-->
SELAMAT DATANG DI MEDIA ONLINE | BARITORAYAPOST.COM | PENERBIT PT BORNEO ALAM KITA |

Saturday, 18 January 2020

"Gotong Royong" Memupuk Rasa Kesatuan dan Persatuan

BARITORAYAPOST.COM (Palangka Raya) - Pepatah "Bersatu kita teguh, bercerai kita runtuh!" Kalimat tersebut sempat populer di kalangan masyarakat Indonesia pada tahun 90-an, namun dengungannya kini mulai jarang sekali terdengar. Kalimat tersebut singkat, namun maknanya dapat tergambar dengan sangat jelas. Persatuan adalah landasan semangat yang sejak dulu digunakan oleh para pejuang untuk membangun bangsa. Budaya gotong royong merupakan salah satu perwujudan nyata dari semangat persatuan masyarakat Indonesia.

Presiden Republik Indonesia yang pertama, yakni Presiden Soekarno, bahkan menyampaikan jika gotong royong merupakan "jiwa" masyarakat Indonesia pada sidang Badan Penyelidik Usaha Persiapan Kemerdekaan Indonesia (BPUPKI) di tahun 1945. Sayangnya, saat ini budaya gotong royong mulai perlahan hilang. Jika kita berbicara masa lalu, mudah sekali menemukan budaya gotong royong dalam berbagai bentuk.

Mulai dari kerja bakti yang seringkali dilakukan warga masyarakat setiap satu minggu sekali hingga budaya gotong royong antar umat beragama. Budaya gotong royong adalah identitas nasional. Karenanya, budaya gotong royong seharusnya terus dijaga supaya terus diamalkan dalam kehidupan sehari-hari.

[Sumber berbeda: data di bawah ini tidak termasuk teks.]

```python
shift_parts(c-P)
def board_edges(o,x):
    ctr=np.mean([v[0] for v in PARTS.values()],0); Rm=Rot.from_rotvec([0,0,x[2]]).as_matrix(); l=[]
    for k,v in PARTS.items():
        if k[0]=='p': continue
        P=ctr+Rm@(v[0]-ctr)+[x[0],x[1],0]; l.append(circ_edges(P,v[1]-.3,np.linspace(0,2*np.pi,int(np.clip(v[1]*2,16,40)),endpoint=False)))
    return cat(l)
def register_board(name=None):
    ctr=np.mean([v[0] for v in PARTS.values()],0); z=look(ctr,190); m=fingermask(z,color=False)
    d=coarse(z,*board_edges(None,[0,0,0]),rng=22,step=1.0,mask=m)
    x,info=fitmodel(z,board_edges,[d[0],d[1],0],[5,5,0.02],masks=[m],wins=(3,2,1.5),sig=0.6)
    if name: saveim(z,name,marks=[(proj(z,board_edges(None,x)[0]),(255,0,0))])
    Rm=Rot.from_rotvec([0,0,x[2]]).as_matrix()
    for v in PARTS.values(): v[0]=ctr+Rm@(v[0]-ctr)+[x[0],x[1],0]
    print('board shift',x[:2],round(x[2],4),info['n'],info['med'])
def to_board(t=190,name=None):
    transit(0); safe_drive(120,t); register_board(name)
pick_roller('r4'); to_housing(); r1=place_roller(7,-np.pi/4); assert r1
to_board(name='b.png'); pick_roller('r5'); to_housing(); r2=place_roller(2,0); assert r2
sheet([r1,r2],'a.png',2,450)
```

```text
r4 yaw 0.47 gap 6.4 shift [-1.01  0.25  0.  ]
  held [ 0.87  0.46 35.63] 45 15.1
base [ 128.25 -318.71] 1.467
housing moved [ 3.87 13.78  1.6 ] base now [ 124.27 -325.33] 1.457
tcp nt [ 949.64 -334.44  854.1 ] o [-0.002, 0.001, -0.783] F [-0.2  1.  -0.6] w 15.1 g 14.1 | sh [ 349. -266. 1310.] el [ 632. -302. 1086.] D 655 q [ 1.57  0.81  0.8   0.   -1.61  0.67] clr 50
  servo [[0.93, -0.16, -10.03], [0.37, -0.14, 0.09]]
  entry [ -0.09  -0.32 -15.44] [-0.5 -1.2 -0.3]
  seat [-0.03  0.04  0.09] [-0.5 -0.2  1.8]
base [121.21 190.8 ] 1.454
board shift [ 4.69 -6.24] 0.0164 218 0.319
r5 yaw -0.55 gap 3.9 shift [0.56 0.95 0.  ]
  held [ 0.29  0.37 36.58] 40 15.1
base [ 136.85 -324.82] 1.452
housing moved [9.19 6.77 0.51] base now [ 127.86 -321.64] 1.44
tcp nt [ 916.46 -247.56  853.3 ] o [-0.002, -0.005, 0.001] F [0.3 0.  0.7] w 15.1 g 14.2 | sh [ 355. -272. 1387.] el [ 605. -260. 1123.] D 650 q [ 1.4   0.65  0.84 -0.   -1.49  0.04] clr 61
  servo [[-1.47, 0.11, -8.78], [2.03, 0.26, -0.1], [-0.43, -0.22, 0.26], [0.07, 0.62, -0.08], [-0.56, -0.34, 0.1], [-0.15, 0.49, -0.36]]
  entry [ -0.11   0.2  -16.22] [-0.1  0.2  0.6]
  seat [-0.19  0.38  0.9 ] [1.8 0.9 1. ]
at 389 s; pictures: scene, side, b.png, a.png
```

Di tengah kehidupan moderen dan kekinian yang makin menggiilas kearifan budaya Nusantara, warga suku Dayak yang berada di "Pulau Borneo" ini justru sebaliknya. Semangat bergotong-royong masih cukup kuat dan erat.

Hal itu setidaknya terlihat dari warga setempat setiap ada hajatan salah satu warga, baik itu resepsi perkawinan dan kematian, syukuran bahkan kegiatan yang memerlukan banyak orang selalu dengan cara gotong royong.

Penulis yang juga bersuku Dayak ini pun sangat merasakan semangat gotong royong yang mencerminkan persatuan antara masyarakat yang satu dengan yang lainnya masih terjalin dengan baik dan sangat erat.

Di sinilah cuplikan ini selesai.